Coastal lighthouse in Norway

Songvår Lighthouse (Songvår fyrstasjon) is a coastal lighthouse in Kristiansand Municipality in Agder county, Norway. The lighthouse sits on the island of Hellersøya, about 7 km south of the village of Høllen. The lighthouse was first built in 1888, and in 1955 a new lighthouse was constructed. The lighthouse was closed in 2004 and replaced with a smaller automated light tower, just southeast of the existing lighthouse.

The present light was built in 2004 and it sits on top of a 5 m tall tower. The white, red, or green light (depending on direction) sits at an elevation of 24 m above sea level.

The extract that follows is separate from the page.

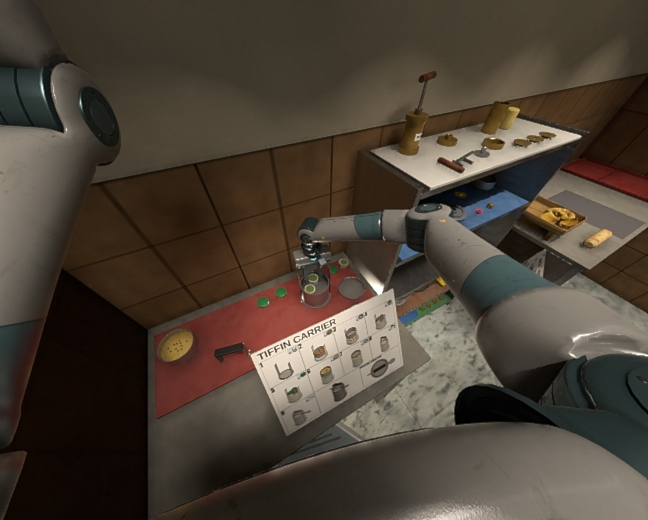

The light can be seen for up to 10.7 nmi. The lights are on a 3 seconds on / 3 seconds off flashing sequence. The tower is white with one red stripe on it.

The previous lighthouse is still standing, but it has not been used since 2004. That lighthouse was built in 1955. It is a 10 m tall tower rising from one end of the keeper's house. The building was restored by Søgne Municipality (owned by Kristiansand Municipality since 2020) and it can be rented for overnight stays. The site is only accessible by boat. The ruins of the foundation of the 1888 (original) lighthouse can still be seen near the newer lighthouse.